Date Joined Nov 2005
Total Posts : 4
   Posted 12/8/2005 4:53 PM (GMT -7)   
Well, at least someone out there is willing to be totally honest. The doctors sure give you the run-around. I'm going back to the doctor next week, the allergist one day and the endocrinologist the next day. I intend to get some questions answered. First of all I find it hard to believe the endocrinologist has never heard ot chronic uticaria being connected to thyroiditis. There are just too many instances on this website alone that says otherwise. Its sad to think that the allergist is more knowledgeable about thyroiditis than the encocrinologist. Maybe I will get the allergist to recommed another endocrinologist. I've only seen this one 1 time before. I have noticed that stress, heat, pressure, and even mood can all be triggers to the breaking out in hives.
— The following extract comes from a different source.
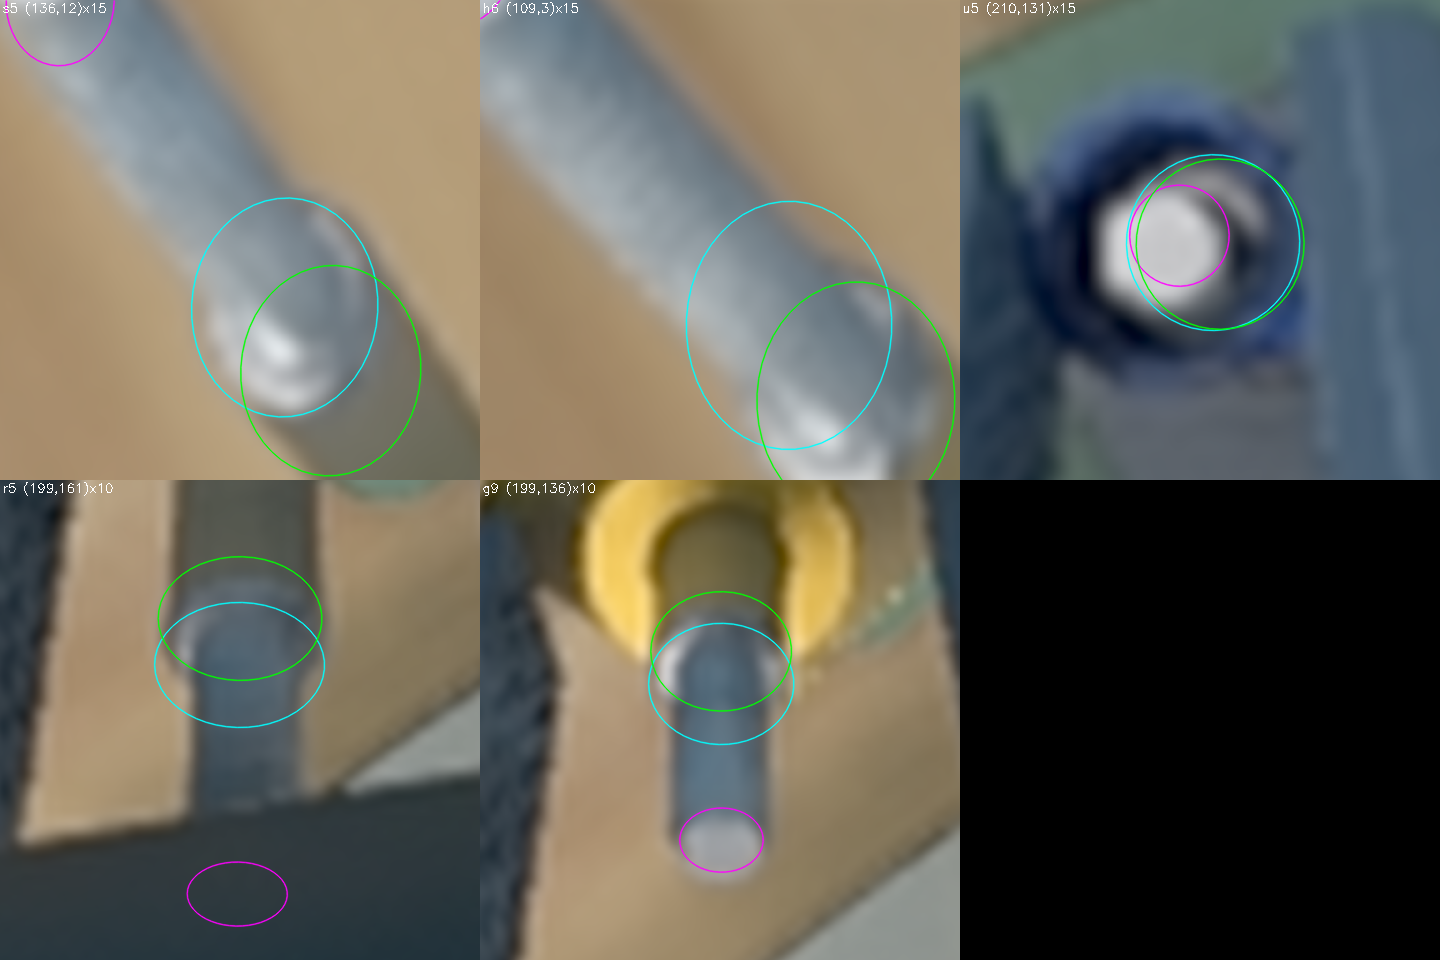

Sometimes, I look at my allergy meds in my hand for a few minutes before swallowing dreading the way they make me feel tired and sleepy all the time. But all in all that isn't as bad as itching all the time. I havent tried any steroids yet, and from your post, I don't think I want to. I'd gladly try anything that worked, if I just knew what that was. I have to go off all the allergy meds Friday in order for the allergist to check me on Wednesday. I don't know if I dread it worse for myself or those who have to deal with me. Ha Ha!!!!!!!!!!! Well, if you have any other info, I'd gladly appreciate it. You know they always said the truth hurts. I appreciate your honesty. Its always better if you know what to expect. Although, if I have to deal with this as long term as you have, I think I'll go crazy. How do you cope?

hunybun
Regular Member


Date Joined Dec 2005
Total Posts : 38
   Posted 12/8/2005 6:43 PM (GMT -7)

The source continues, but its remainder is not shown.